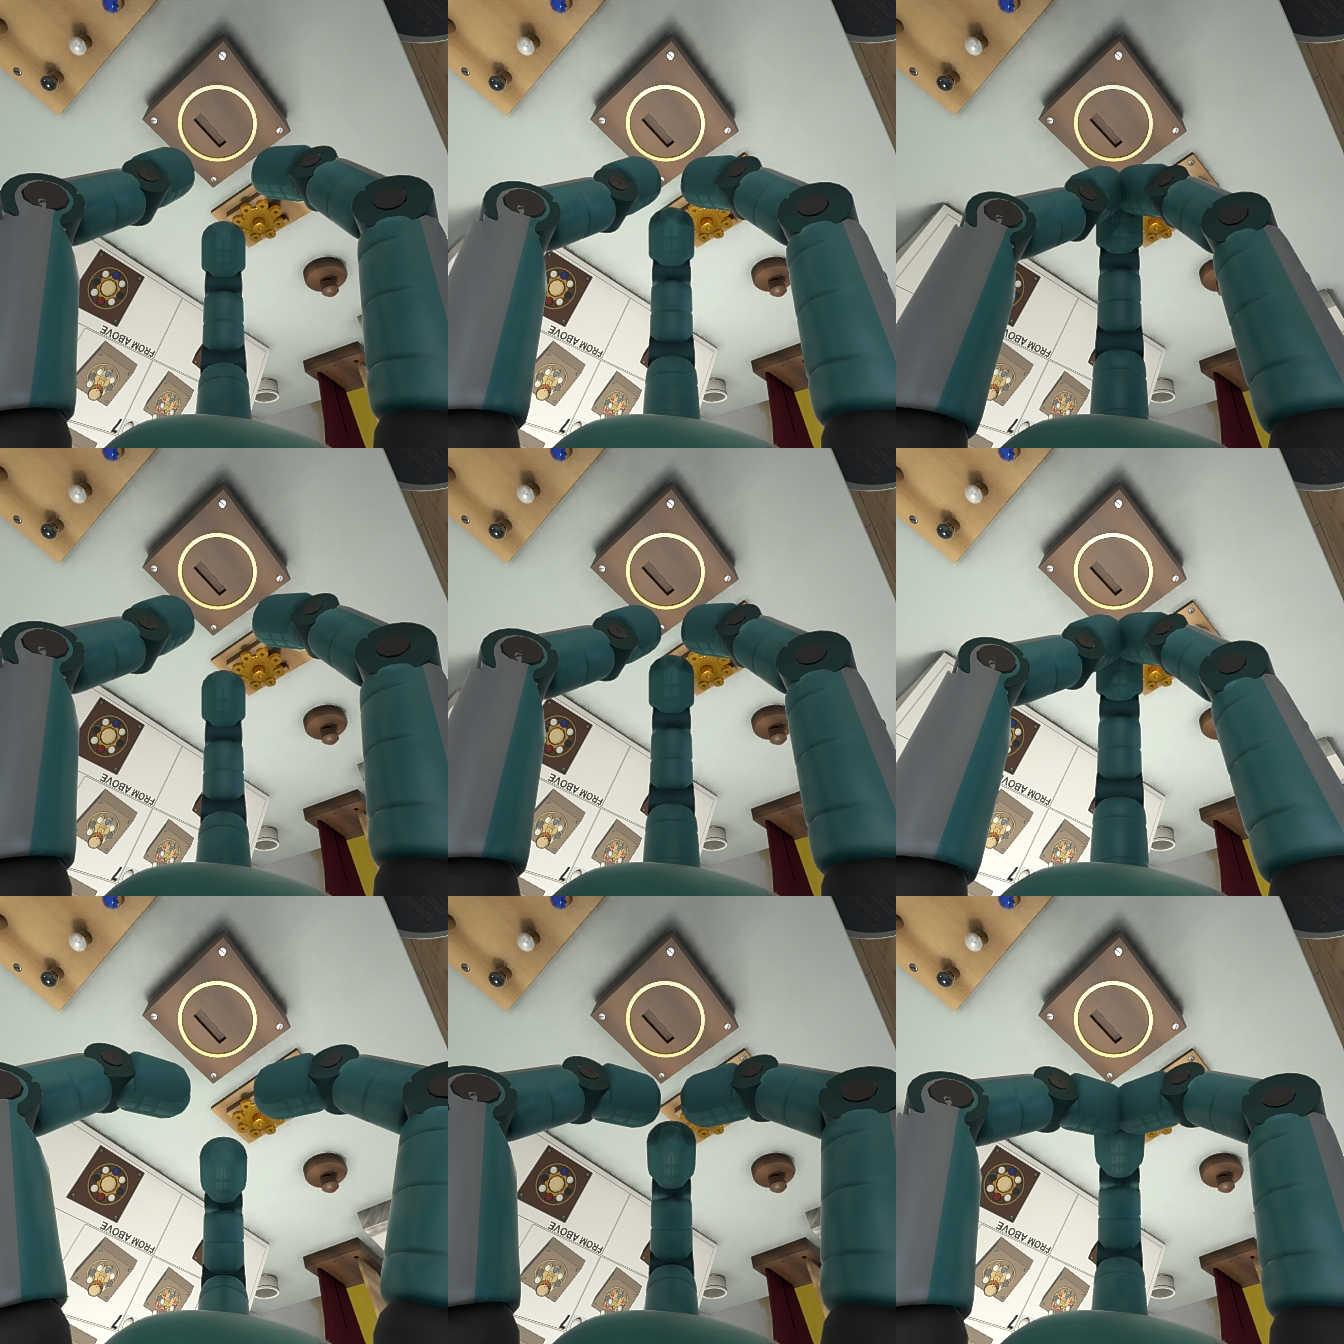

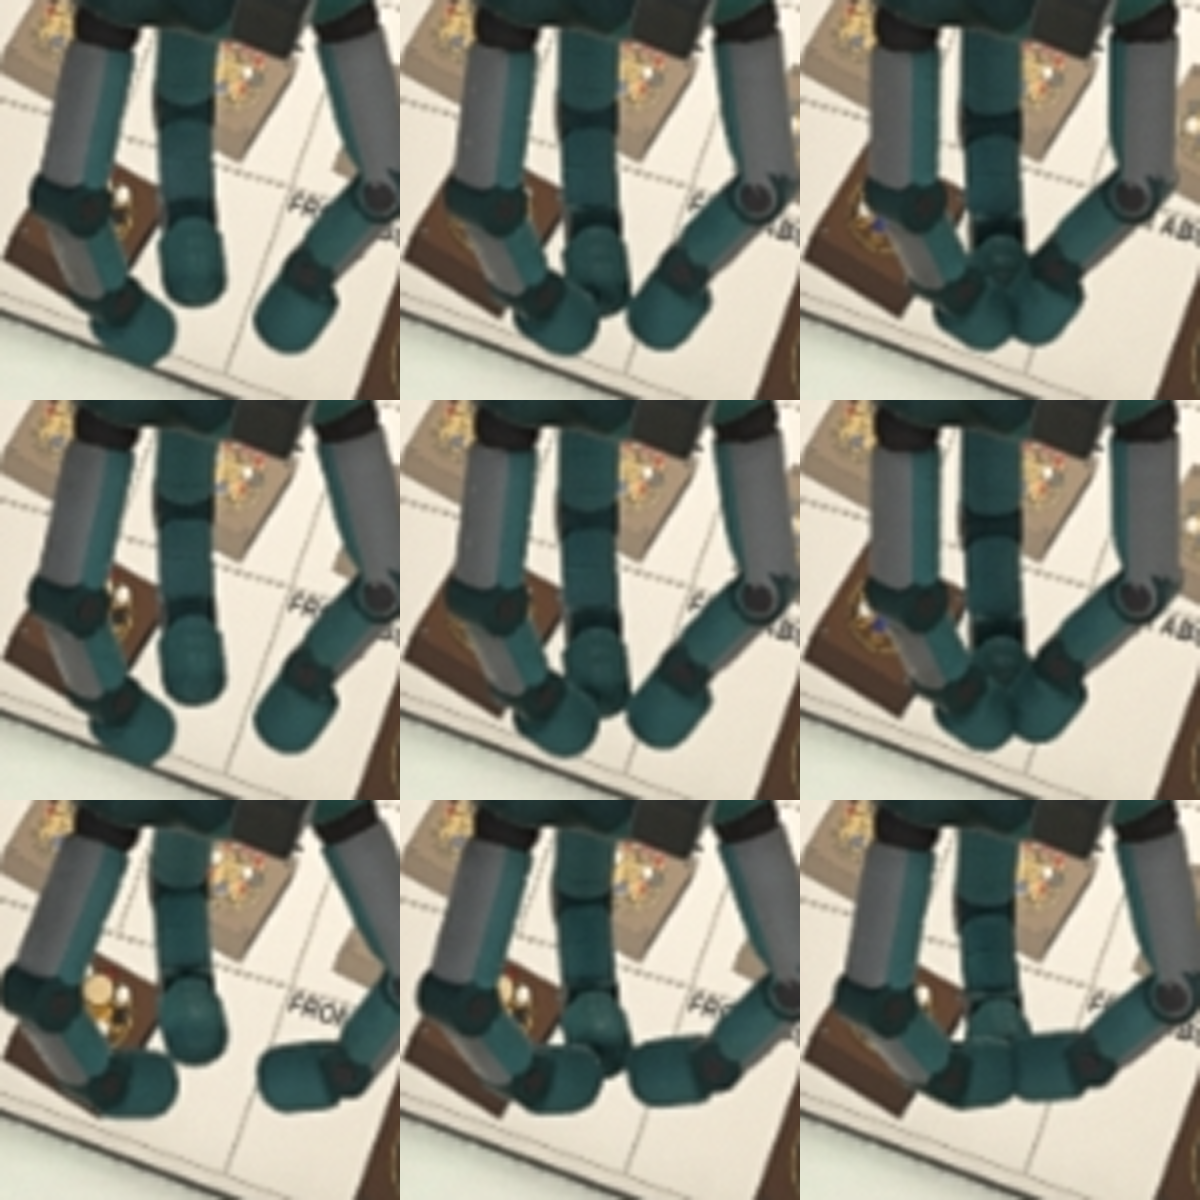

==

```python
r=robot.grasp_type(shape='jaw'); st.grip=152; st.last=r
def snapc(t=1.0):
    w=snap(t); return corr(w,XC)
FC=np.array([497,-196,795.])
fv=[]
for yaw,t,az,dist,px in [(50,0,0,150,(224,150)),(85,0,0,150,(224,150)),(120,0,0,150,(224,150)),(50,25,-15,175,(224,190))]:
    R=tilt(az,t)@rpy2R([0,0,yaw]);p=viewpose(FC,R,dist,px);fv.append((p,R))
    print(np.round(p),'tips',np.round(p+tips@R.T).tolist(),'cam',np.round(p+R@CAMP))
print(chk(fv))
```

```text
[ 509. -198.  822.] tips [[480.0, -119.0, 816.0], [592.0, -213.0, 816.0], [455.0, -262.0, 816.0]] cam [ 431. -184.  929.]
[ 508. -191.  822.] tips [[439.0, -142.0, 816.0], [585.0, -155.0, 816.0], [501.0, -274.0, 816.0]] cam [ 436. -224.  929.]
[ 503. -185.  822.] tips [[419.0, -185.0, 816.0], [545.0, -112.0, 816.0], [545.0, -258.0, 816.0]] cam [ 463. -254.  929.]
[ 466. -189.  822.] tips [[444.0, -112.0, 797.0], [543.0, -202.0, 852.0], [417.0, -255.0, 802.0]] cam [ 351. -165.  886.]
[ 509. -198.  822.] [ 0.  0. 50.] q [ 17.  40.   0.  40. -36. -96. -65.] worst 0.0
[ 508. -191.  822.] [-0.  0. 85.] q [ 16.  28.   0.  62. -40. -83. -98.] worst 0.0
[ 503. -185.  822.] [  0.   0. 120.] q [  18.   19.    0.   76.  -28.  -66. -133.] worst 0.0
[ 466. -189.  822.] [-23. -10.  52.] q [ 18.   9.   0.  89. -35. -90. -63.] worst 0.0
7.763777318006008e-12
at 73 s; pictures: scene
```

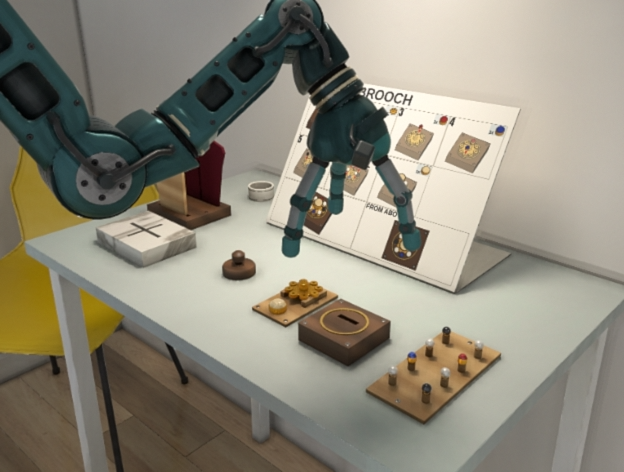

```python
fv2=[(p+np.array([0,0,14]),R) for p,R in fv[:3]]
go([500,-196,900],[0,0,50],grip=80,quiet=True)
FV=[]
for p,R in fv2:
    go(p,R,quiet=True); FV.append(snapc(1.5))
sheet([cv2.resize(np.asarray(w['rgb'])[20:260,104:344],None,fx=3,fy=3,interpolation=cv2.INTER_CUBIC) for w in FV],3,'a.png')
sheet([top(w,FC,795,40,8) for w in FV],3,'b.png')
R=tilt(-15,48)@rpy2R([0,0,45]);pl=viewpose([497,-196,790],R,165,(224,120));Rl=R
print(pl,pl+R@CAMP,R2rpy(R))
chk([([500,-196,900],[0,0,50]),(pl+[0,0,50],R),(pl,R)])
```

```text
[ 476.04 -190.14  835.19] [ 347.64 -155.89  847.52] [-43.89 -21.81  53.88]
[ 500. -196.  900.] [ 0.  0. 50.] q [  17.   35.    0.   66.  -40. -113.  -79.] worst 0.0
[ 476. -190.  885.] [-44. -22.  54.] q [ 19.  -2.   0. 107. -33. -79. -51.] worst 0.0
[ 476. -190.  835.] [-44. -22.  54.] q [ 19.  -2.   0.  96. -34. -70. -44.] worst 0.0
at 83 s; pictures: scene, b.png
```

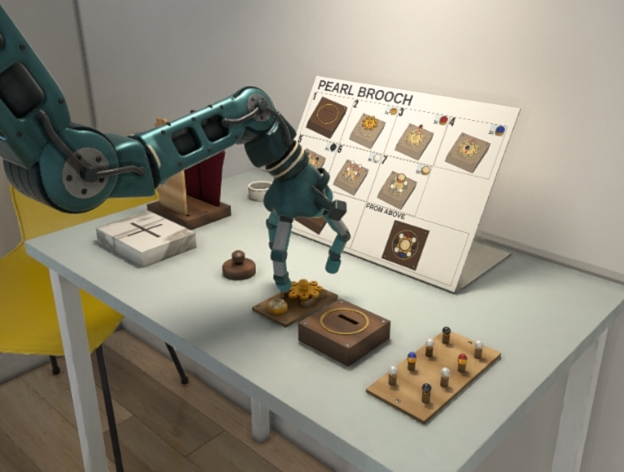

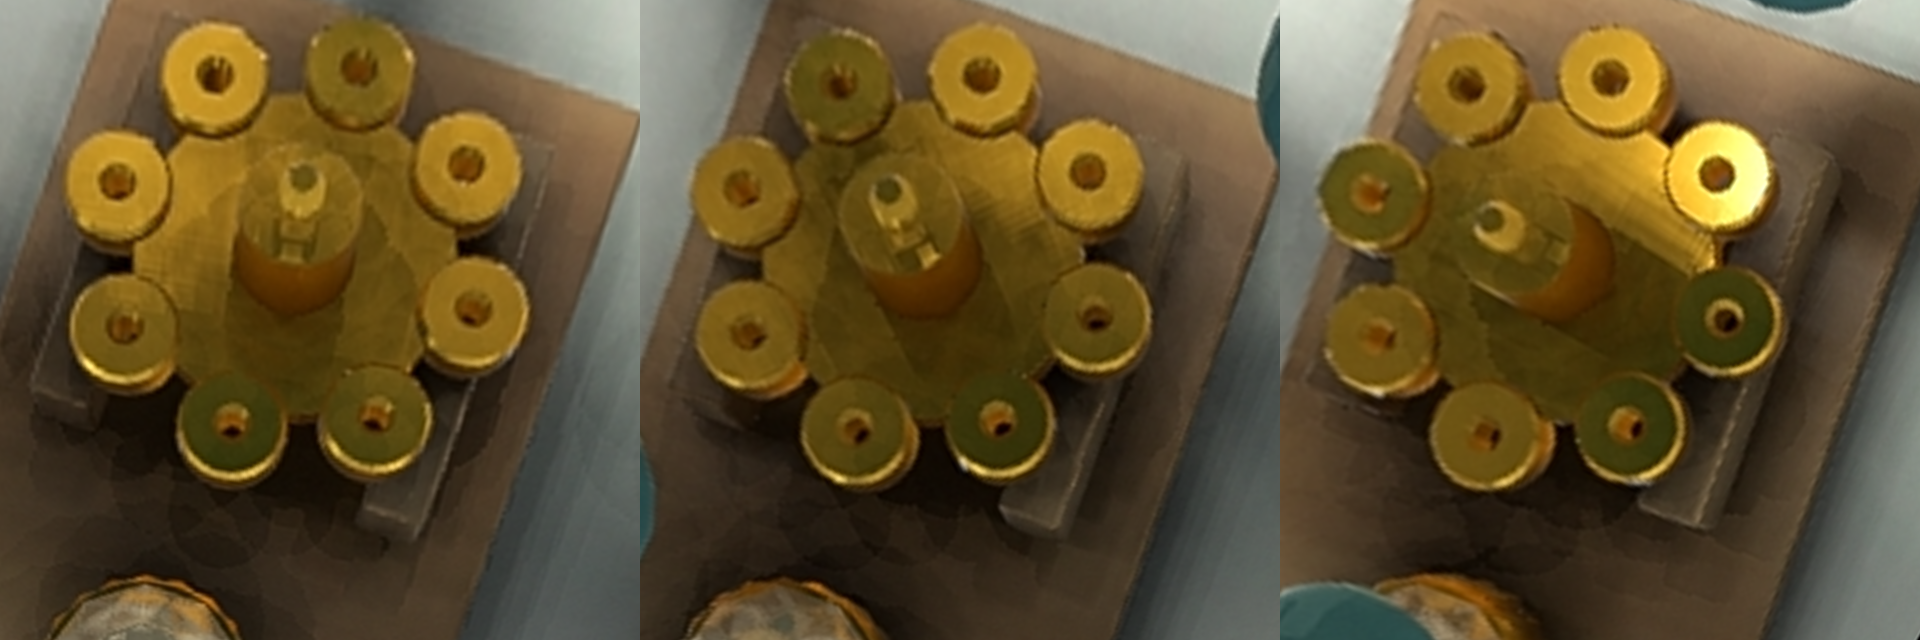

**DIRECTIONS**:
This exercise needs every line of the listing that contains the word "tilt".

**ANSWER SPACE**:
    R=tilt(az,t)@rpy2R([0,0,yaw]);p=viewpose(FC,R,dist,px);fv.append((p,R))
R=tilt(-15,48)@rpy2R([0,0,45]);pl=viewpose([497,-196,790],R,165,(224,120));Rl=R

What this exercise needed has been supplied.